Non-GAAP Comment Letter Survey: SEC Focuses on CDI Updates

During our recent “Non-GAAP Developments: Enhancing Your Policies and Procedures” webcast, our panelists reinforced one of the themes Dave wrote about in the March-April issue of The Corporate Counsel newsletter:

We often compare the Staff’s approach to non-GAAP financial measures to a swinging pendulum — over the years there have been times when the Staff is more accommodating to companies when they present non-GAAP financial measures in their SEC filings and other communications, but then there are times when the Staff expresses significant concern with the presentation of non-GAAP financial measures through the comment process, enforcement actions and Staff guidance. Today, the pendulum has definitely swung toward the latter end of that spectrum, with a fresh round of more rigid interpretive updates and a new enforcement action being brought against a company for misleading non-GAAP financial measures and inadequate disclosure controls.

Our panelists also shared what the Staff hopes companies will do following new or updated guidance — that is, read it and take a fresh look at their disclosures to make any necessary tweaks. With that in mind, the Staff may provide a window for companies to self-correct following new guidance and then issue comment letters with clean-up comments. Since we’re over six months from the December 2022 CDI updates, this MyLogIQ survey of non-GAAP comment letters from January 2022 to May 2023 caught my eye. The survey focused on topics that were both frequently the subject of a comment letter and addressed in the CDI updates and found that:

– Equal or greater prominence was the top non-GAAP issue triggering a comment letter
– The top three comment letter issues were all addressed in the December 2022 CDI updates — the next two being recurring expenses and individually tailored measures

The survey also provides examples of comments on each topic addressed in the updated CDIs.
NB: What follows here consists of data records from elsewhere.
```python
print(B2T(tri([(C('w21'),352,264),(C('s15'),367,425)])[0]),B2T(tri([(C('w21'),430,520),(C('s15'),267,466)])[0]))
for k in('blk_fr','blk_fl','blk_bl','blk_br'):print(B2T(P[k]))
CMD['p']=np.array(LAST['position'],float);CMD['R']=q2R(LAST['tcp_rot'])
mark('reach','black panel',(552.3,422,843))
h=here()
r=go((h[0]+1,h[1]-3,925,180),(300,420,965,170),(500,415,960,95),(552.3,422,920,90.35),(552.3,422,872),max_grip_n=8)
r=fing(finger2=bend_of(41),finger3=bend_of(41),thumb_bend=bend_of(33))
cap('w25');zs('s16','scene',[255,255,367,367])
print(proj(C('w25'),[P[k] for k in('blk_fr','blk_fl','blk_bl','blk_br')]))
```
In multiple sample questions on recurring expenses, the SEC took issue with “pre-opening costs.” Here’s one of the sample comments:

We note the following in regards to your presentation and reconciliation of your Non-GAAP measures adjusted EBITDA and adjusted net income:Your reconciliation excludes “Pre-opening costs” which appears to be a normal, recurring cash operating expense. Please tell us your consideration of Question 100.01 of the staff’s Compliance and Disclosure Interpretation on Non-GAAP Financial Measures, or revise accordingly.